Does the Clean Water Act allow the Environmental Protection Agency to discipline permit-holders for violations of water quality standards without enumerating specific limits to which permit holders’ water discharges must conform?

This case asks the Supreme Court to determine if the Environmental Protection Agency (“EPA”) must impose specific limits in the permits it distributes under the Clean Water Act (“CWA”). The CWA empowers the EPA to issue National Pollutant Discharge Elimination System (“NPDES”) permits to cities and businesses that discharge waste. The City of San Francisco contends that the EPA can only establish limitations on effluent discharges under the permit, and that it lacks the authority to establish other generic requirements. The EPA counters that its authority reaches beyond effluent limitations and that it is permitted to enforce limitations on water receiving standards. The outcome of this case has profound implications on businesses’ ability to avoid legal liability, as well as the interests of local communities.

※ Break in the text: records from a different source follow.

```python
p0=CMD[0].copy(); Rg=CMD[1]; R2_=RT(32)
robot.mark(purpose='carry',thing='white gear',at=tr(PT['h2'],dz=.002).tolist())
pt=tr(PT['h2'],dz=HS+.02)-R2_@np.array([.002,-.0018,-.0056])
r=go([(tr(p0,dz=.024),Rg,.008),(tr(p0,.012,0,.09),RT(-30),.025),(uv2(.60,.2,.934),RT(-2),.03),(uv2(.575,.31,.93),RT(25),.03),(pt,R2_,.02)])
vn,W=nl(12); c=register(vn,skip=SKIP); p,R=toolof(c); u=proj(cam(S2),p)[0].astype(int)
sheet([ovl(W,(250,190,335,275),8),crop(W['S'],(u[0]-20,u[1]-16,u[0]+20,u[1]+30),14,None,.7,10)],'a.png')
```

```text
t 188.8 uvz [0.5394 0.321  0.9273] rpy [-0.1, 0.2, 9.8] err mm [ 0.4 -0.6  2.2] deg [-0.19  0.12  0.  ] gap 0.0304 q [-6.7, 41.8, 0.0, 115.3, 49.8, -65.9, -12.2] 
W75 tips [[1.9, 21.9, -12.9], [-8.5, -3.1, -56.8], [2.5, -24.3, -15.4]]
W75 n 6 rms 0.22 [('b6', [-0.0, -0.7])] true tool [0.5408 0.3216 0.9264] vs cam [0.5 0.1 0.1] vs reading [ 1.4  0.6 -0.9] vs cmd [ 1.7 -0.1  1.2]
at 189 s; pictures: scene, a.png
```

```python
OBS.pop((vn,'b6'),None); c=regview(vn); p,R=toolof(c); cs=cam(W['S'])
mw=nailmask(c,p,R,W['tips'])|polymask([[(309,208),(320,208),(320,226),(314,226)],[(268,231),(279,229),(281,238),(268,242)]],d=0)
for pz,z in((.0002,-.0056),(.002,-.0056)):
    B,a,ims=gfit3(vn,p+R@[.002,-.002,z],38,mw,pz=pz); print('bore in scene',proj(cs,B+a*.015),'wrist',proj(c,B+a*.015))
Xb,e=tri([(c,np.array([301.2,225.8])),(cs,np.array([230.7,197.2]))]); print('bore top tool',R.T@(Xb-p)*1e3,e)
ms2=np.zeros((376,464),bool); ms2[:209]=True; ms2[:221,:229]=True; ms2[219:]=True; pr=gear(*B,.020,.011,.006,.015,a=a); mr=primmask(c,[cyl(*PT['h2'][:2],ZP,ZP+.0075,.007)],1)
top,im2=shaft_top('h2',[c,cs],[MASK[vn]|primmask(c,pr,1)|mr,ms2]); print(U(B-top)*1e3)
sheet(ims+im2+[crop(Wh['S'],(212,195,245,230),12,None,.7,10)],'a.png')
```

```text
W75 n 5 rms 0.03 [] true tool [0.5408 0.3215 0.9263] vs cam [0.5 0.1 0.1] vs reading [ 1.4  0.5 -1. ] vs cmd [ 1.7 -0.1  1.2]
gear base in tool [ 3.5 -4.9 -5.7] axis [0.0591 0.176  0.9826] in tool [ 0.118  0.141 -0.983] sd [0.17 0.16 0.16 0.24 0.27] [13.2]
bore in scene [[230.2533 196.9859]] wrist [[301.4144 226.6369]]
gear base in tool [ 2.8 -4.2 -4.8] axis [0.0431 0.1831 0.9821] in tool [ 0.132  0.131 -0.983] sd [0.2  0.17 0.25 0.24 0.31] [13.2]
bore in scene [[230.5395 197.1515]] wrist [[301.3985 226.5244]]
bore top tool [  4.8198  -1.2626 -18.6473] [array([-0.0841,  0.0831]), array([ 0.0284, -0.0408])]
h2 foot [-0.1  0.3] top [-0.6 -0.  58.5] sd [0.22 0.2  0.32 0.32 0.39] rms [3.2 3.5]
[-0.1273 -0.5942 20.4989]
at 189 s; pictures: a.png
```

Questions as Framed for the Court by the Parties

Whether the Clean Water Act allows EPA (or an authorized state) to impose generic prohibitions in NPDES permits that subject permitholders to enforcement for exceedances of water quality standards without identifying specific limits to which their discharges must conform.

Like most cities in the United States, San Francisco operates a combined sewer system that collects both sewage and stormwater runoff. City of San Francisco v. U.S. EPA (“Ninth Circuit”) at 7. During extreme weather, the system occasionally exceeds capacity causing a combined sewer overflow (“CSO”) that discharges pollutants into surrounding waterways.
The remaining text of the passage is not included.